Вообще ее попросту обобрали. Да, без всякого преувеличения, ведь имеет
же каждая девушка право на счастье? А она никогда не была счастлива,
никогда, такая неимущая, нескладная. И как раз, когда все могло б так
хорошо обернуться - в школе у мисс Долби, - началась война; и она никогда
не умела врать. И мисс Долби сочла, что ей место скорей среди тех, кто
разделяет ее взгляды на немцев. Ей пришлось уйти. Да, верно, семья их
немецкого происхождения; в восемнадцатом веке еще и фамилия писалась на
немецкий манер, через долгое "и"; но ее брат ведь погиб на фронте. Ее
выгнали, потому что она не могла делать вид, будто немцы все до единого
сволочи - когда у нее друзья немцы, и если уж были у нее в жизни
счастливые дни, так только в Германии! А уж в истории, в конце концов, она
кое-что смыслила. И пришлось хвататься за все. Мистер Дэллоуэи наткнулся
на нее, когда она работала в "Обществе друзей" [официальное название секты
квакеров]. Он дал ей возможность (и очень с его стороны великодушно)

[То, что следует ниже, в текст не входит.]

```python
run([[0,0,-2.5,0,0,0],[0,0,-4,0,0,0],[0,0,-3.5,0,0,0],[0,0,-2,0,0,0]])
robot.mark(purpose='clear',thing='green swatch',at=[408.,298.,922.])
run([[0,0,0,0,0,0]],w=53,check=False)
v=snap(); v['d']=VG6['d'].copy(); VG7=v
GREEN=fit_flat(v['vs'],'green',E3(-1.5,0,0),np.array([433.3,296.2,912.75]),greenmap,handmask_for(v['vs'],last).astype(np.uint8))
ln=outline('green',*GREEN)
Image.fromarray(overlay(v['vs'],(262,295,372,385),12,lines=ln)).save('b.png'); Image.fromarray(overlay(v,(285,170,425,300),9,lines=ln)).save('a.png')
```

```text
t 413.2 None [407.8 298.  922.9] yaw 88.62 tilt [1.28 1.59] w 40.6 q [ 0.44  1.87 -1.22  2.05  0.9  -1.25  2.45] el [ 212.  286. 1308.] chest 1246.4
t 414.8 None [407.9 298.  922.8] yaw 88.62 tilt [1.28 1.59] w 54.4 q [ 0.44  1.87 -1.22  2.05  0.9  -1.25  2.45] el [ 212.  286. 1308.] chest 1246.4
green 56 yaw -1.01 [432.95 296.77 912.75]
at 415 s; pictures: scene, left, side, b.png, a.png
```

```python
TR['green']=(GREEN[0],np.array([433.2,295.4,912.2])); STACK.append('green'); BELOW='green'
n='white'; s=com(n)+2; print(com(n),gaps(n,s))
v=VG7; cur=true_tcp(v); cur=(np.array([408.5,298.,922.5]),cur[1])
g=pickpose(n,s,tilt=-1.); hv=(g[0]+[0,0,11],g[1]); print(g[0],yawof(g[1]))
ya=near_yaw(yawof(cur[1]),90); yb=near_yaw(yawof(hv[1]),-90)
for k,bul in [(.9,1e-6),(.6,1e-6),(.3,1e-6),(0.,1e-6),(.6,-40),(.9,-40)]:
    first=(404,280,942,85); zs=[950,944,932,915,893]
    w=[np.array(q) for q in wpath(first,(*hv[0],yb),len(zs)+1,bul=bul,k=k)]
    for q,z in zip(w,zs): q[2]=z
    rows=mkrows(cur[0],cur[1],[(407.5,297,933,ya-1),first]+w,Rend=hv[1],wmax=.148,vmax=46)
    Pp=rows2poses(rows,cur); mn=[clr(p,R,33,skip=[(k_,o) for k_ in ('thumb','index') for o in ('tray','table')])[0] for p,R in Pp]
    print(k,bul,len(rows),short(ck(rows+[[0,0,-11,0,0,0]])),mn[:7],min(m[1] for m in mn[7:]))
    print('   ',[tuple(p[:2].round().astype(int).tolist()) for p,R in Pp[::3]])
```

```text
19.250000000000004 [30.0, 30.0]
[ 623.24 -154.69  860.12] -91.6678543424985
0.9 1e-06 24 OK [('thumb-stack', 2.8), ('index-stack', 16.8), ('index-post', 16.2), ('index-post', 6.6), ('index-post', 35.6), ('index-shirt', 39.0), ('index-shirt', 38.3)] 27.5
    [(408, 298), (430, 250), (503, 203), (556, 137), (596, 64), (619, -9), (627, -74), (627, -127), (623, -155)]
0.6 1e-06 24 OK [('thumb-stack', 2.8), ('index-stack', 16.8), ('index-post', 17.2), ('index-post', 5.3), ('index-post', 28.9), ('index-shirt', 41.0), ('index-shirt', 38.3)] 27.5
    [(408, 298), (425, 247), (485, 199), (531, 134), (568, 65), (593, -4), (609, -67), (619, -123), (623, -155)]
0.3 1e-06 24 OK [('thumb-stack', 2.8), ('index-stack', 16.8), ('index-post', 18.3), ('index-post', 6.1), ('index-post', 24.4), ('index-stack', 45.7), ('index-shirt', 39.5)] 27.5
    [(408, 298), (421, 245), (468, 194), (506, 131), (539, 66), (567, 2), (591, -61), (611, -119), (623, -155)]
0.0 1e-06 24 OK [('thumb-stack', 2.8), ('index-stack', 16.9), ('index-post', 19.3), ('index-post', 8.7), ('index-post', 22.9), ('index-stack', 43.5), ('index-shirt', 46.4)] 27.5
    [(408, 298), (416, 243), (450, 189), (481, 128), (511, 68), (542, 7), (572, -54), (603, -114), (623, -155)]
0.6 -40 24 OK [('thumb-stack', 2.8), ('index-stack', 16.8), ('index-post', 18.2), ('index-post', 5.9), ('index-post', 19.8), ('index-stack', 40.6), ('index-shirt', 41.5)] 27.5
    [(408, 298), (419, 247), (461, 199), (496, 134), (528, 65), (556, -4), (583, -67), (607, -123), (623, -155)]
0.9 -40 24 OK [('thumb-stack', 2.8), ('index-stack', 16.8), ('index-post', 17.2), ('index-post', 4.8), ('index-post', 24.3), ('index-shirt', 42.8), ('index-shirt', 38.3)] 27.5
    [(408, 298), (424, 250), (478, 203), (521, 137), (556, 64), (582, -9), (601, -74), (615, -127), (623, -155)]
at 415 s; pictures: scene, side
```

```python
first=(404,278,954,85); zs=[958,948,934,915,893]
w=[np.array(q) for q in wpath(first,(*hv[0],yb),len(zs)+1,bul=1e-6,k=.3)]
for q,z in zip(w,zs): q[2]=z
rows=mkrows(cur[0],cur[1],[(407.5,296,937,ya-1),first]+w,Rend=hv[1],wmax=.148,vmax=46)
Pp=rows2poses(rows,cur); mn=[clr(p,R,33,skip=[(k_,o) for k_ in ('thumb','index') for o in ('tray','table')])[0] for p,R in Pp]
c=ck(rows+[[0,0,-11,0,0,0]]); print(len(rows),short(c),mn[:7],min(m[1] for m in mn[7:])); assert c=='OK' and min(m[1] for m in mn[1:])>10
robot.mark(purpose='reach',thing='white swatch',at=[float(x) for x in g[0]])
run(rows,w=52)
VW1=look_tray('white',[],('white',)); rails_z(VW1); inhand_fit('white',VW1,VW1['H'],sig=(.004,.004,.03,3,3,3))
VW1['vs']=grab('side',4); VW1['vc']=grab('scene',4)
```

преподавать его дочке историю. Потом подвернулось еще несколько лекций на
вечернем факультете и прочее. А потом к ней явился Господь (тут она обычно
склоняла голову). Два года и три месяца как она прозрела. И теперь она уже
не завидовала женщинам вроде Клариссы Дэллоуэи; она их жалела.
Она жалела и презирала их всей душой, стоя на пушистом ковре перед
старинной гравюрой - девочка с муфтой. При такой роскоши - где же надежда
на спасение? Чем валяться на кушетке (Элизабет сказала: "Мама отдыхает"),
постоять бы у станка; за стойкой; миссис Дэллоуэи и прочим дамам из
общества!
Вся горя гневом, мисс Килман два года и три месяца назад зашла в
церковь. Она слушала, как проповедует его преподобие Эдвард Уиттекер, как
поют мальчики; видела, как плывут по нефу торжественные свечи; и то ли от
музыки, то ли от голосов (одинокими вечерами она сама тешилась скрипкой;
правда, звук получался бедственный; у нее не было слуха) буря в душе ее
стихла, и, пролив обильные слезы, она пошла к мистеру Уиттекеру с визитом,
на дом, в Кенсингтон. Это рука Всевышнего, сказал он. Господь указал ей
путь. И теперь, как только в ней вскипали горькие чувства, ненависть к
миссис Дэллоуэй и вообще обида и озлобление, она всегда думала о Господе.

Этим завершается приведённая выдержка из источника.